Sıcak sıcaklıkların dolaylı etkileri, kuraklık veya selden sonra insan bağışıklık sistemlerinin zayıflatılmasını ve kasırga ve sel gibi felaketleri takiben sağlık sisteminin bozulmasını içerir. Birçok bilim adamı, iklim değişikliğinin ortaya çıkan VBD'lerin yayılmasını nasıl etkilediğini açıklamak için, istisnai iklim koşullarının insanların davranışlarını etkilediği ve vektörlere maruz kalmayı artırdığı bu dolaylı mekanizmayı düşünmektedir.

Uyarı kelimesi

İklim değişikliği ve artan VBD'ler arasındaki dernekler için kanıtlar güçlü olsa da, derneklerin her zaman nedensel bir bağlantı göstermediğini aklımızda tutmalıyız. Sivrisineklerin değişen dağılımını ve ortaya çıkan VBD'lerin kene vektörlerini iklim değişikliğine kesin olarak atfetmek için, rastgele deneysel koşullar altında nedensellik bilimsel ilkeleri oluşturulmalıdır.

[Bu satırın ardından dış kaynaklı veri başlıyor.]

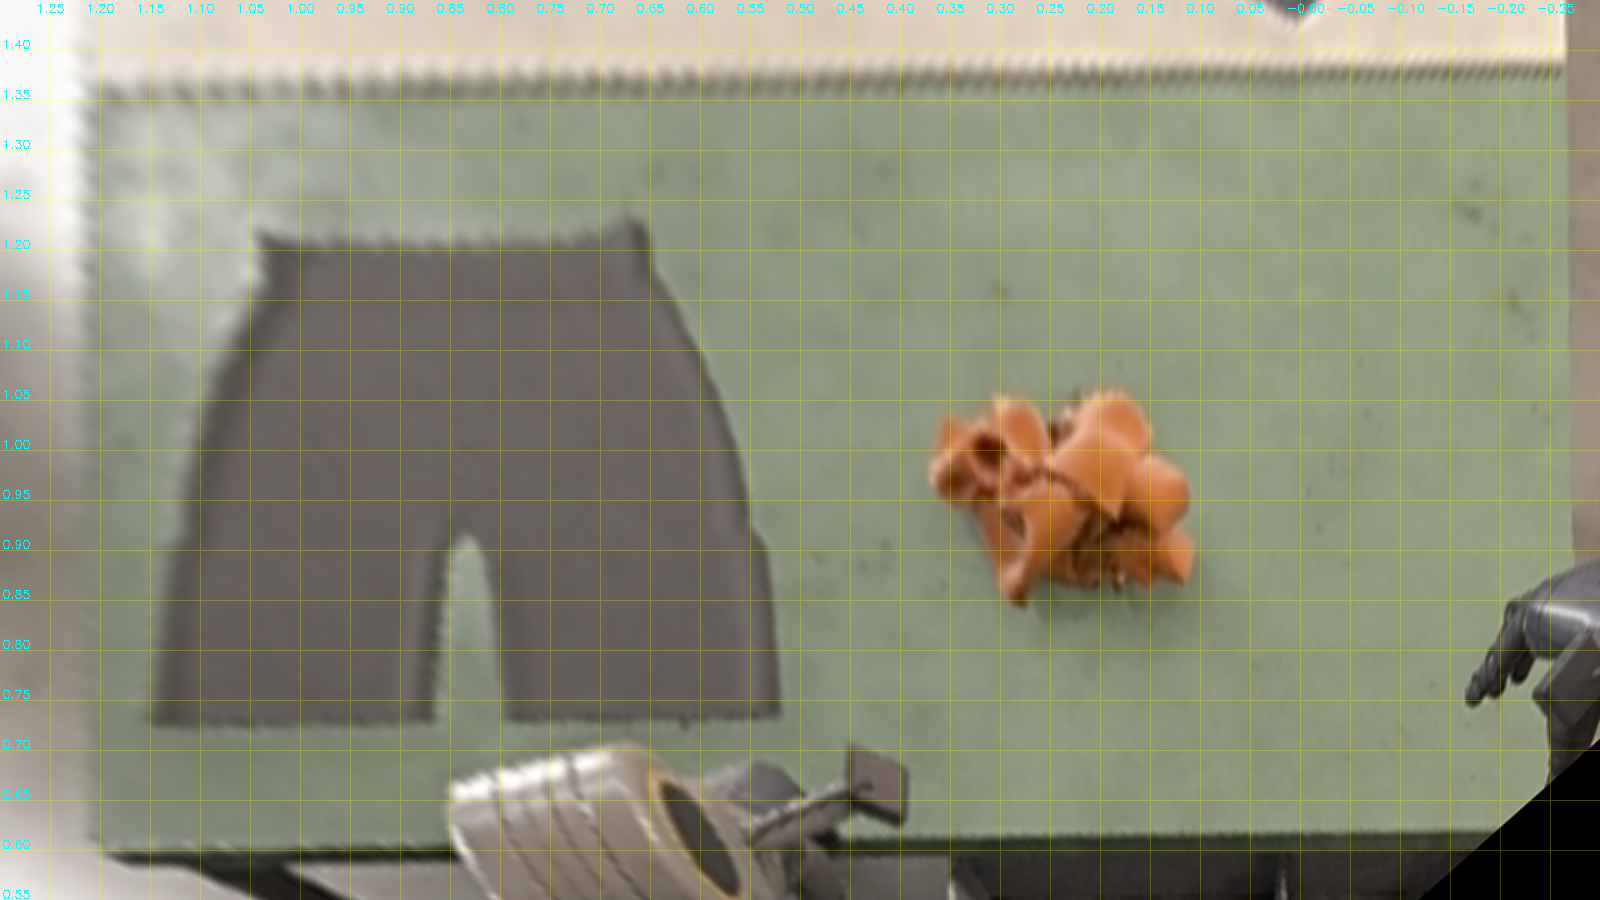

Bilim insanlarının iklim değişikliğinin doğrudan hastalık taşıyan sivrisinek ve kenelerin popülasyonunu doğrudan arttırdığını kesin olarak söylemeleri için, önce bu hastalık vektörlerinin dağılımındaki değişikliklerin diğer faktörlerden kaynaklanmadığını göstermeleri gerekir.

İklim değişikliği ile ortaya çıkan VBD'lerin yayılması arasındaki ilişkiyi neden önemsemeliyiz? Birincisi, yaygın böcekler çoklu patojenleri iletebilir. Örneğin, sivrisinek Aedes aegypti tek başına Zika virüsü, dang virüsü, chikungunya virüsü ve sarı humma virüsünü yayabilir Ixodes scapularis tek başlarına Lyme hastalığı, anaplazmoz ve babesiosis gibi etkenleri bulabilirler.

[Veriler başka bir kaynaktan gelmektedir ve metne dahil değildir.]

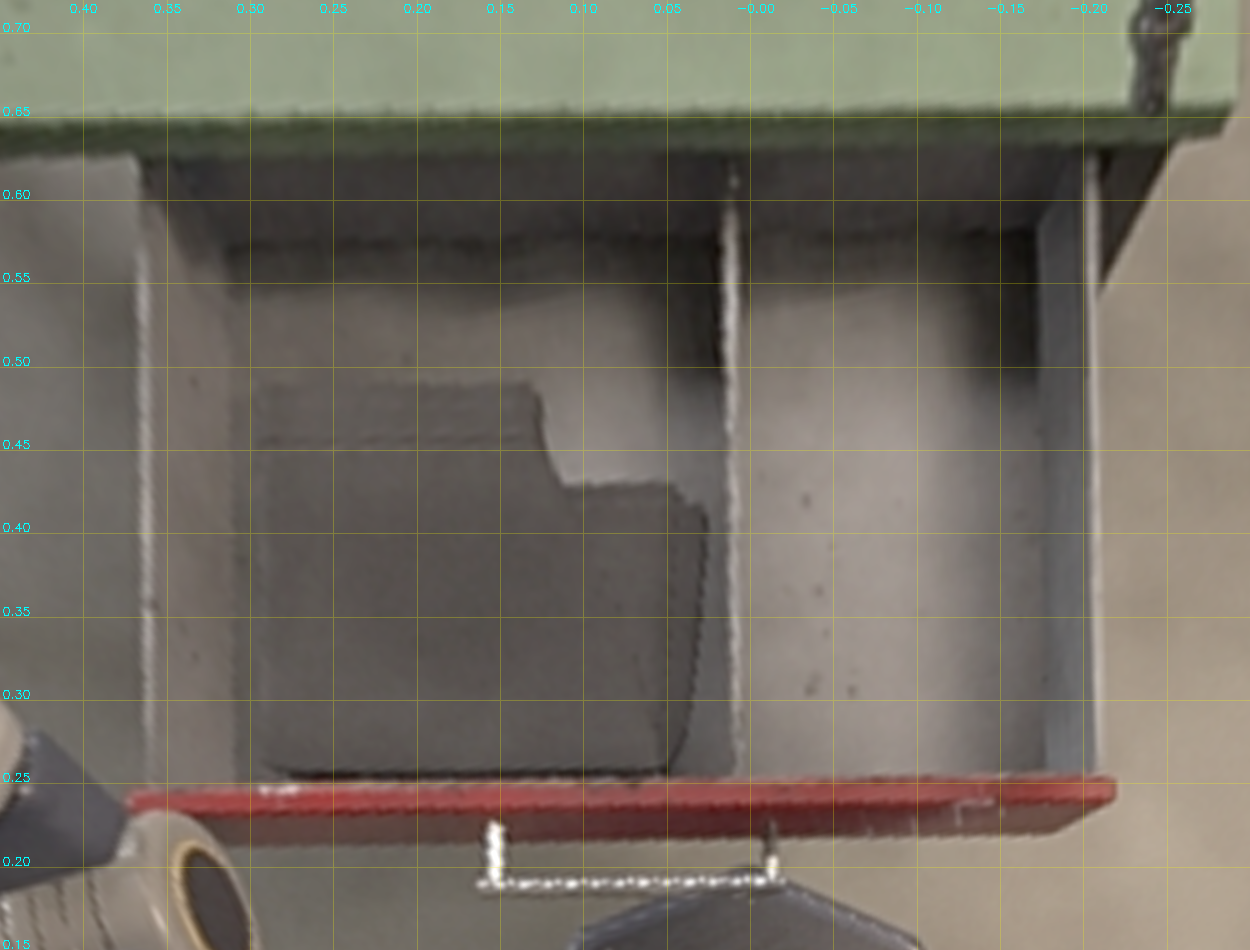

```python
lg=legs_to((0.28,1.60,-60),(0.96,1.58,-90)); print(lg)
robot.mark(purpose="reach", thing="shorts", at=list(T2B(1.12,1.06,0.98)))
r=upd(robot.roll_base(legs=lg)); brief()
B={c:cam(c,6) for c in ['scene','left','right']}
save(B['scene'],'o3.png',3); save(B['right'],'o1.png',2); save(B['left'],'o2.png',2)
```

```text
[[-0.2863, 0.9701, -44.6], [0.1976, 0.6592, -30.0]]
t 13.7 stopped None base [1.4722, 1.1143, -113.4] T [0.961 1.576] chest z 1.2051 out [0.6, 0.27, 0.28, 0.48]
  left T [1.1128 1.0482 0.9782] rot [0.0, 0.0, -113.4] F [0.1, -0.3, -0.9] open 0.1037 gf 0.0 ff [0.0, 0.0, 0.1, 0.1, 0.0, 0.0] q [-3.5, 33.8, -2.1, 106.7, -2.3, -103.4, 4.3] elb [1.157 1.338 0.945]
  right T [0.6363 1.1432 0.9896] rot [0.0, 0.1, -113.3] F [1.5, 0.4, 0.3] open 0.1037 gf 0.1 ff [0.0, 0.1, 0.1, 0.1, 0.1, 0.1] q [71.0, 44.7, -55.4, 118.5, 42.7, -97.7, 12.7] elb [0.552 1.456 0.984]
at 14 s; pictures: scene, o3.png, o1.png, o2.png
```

İkincisi, bu hastalıkların birçoğu etkilenen bireyler için artan sağlık bakım maliyetleri, sakatlık ve hatta ölüme yol açmaktadır.

Mevcut kanıtlar, iklim değişikliğinin sivrisinek ve kene kaynaklı hastalıklarda coğrafi ve mevsimsel değişikliklerde önemli bir etken olmasına rağmen, arazi kullanım düzenleri, sosyoekonomik ve kültürel faktörler, haşere kontrolü, sağlık hizmetlerine erişim gibi diğer faktörlerin, ve hastalık riskine insan müdahalesi de rol oynar.

İklim değişikliğinin, ortaya çıkmakta olan halk sağlığı açısından önem arz eden VBD'ler üzerindeki etkisini açık bir şekilde ortaya koymak için daha sıkı ve uzun vadeli çalışmalara ihtiyaç vardır. İklim değişikliği bu hastalıkların bulaşmasını arttırırsa, bunun önlenmesi amacıyla nasıl gerçekleştiğini anlamak için gerekli tüm adımları atmamız gerekir. Aksi halde, banliyölerde Amerikan ev sahipliği hayali tehdit altındadır ve iklim değişikliği kısa sürede bu Amerikan rüyasını baltalayan adaletsizlik ve zorluklar listesine eklenebilir.

Bu makale ilk olarak Oghenekaro Omodior ve Daniel Becker tarafından Söyleşi kitabında yayınlandı. Orijinal makaleyi buradan okuyun.